C.G. v. J.H.
172 A.3d 43
Pa. Super. Ct.2017Background
- Child J.W.H. born 2006 in Florida via intrauterine insemination during a same-sex relationship; J.H. is the biological mother.
- C.G. lived with J.H. and the child for ~6 years; parties separated in early 2012, after which J.H. and child moved to Pennsylvania.
- C.G. filed for shared legal custody and partial physical custody in December 2015 claiming both parental and in loco parentis status.
- J.H. filed preliminary objections asserting C.G. lacked standing, disputing C.G.’s characterization of her role (saying C.G. was a partner/babysitter, not a co-parent).
- Trial court held evidentiary hearings, found conflicting testimony, and concluded C.G. was neither a legal parent nor in loco parentis; it sustained the standing objection and dismissed the complaint.

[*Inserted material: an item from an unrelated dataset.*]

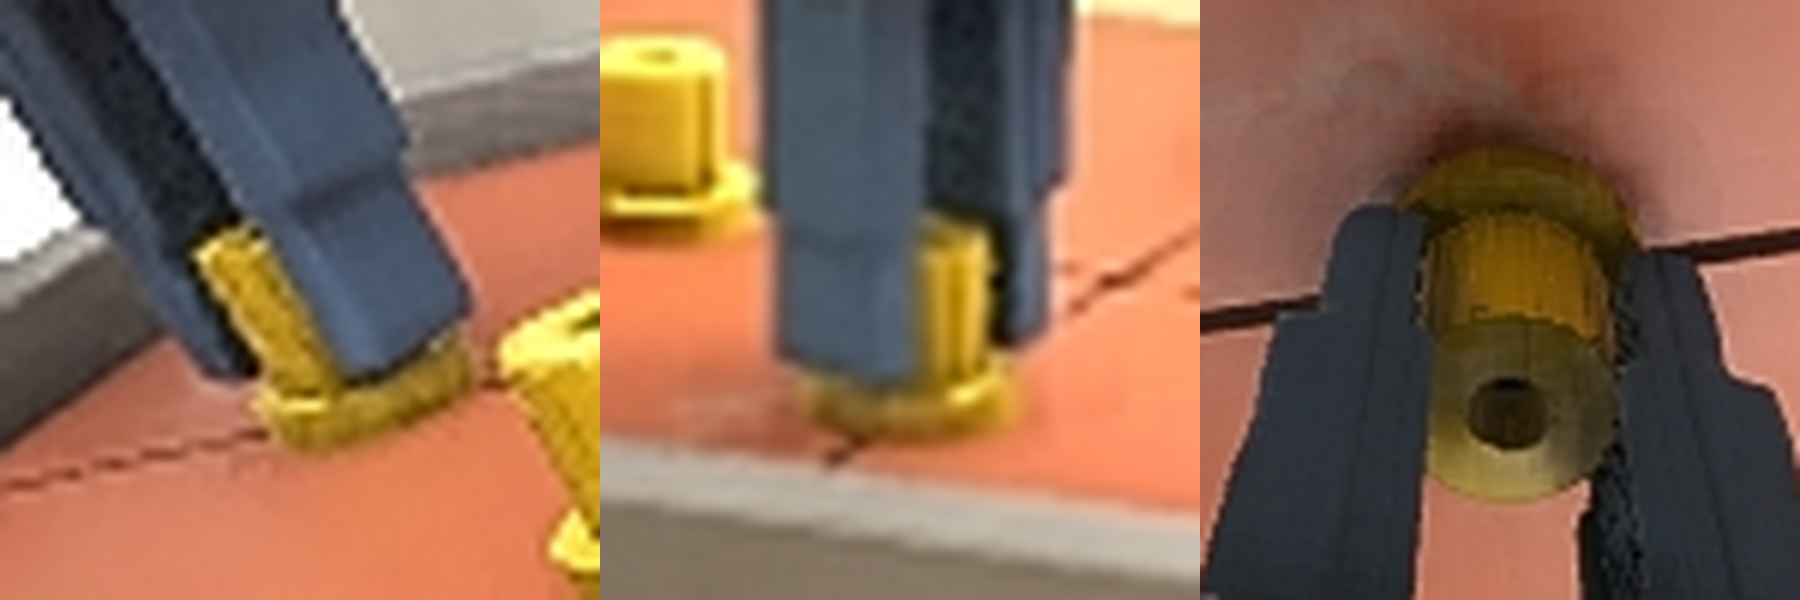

- On appeal, C.G. challenged the legal standard applied, the in loco parentis finding, the weight given to post-separation conduct, and argued she was a parent under 23 Pa.C.S. § 5324(1).
Issues
| Issue | Plaintiff's Argument (C.G.) | Defendant's Argument (J.H.) | Held |
|---|---|---|---|
| Whether C.G. is a “parent” under 23 Pa.C.S. § 5324(1) | Biology should not control; C.G. jointly conceived and raised the child and thus is a parent | At birth C.G. was not legally a parent (no marriage/second-parent adoption); under Pa. law “parent” means biological or adoptive parent | Court: Not a parent under §5324(1); Pennsylvania precedent treats nonbiological nonadoptive partners as third parties |
| Whether C.G. stood in loco parentis (standing under §5324(2)) | C.G. acted as a co-parent for six years (care, household, presence at birth, beneficiary on policy) | J.H.: C.G. was largely a partner/babysitter, did not make parental decisions, provided only household contributions, minimal post-separation contact | Court: After hearing, found C.G. did not assume parental duties or decision-making and thus lacked in loco parentis status |
| Proper legal standard for deciding standing on preliminary objections | Trial court should have applied the demurrer “clear and free from doubt” standard (or not weigh evidence to deny standing) | Where factual disputes exist, the court may hold an evidentiary hearing under Pa.R.Civ.P. 1028(c)(2) and resolve credibility; standing must be proved at hearing | Court: No error—because the court held a factual hearing, it properly resolved disputed facts and was not bound to the demurrer standard |
| Whether post-separation conduct was improperly given excessive weight | Once standing exists it does not vanish; post-separation inactivity alone should not defeat standing | Post-separation conduct is relevant to whether in loco parentis ever existed; courts may weigh it alongside pre-separation conduct | Court: Proper to consider post-separation conduct; here it supported conclusion that C.G. never assumed parental status |
Key Cases Cited
- T.B. v. L.R.M., 786 A.2d 913 (Pa. 2001) (defines in loco parentis, sets stringent test and deference to trial court findings)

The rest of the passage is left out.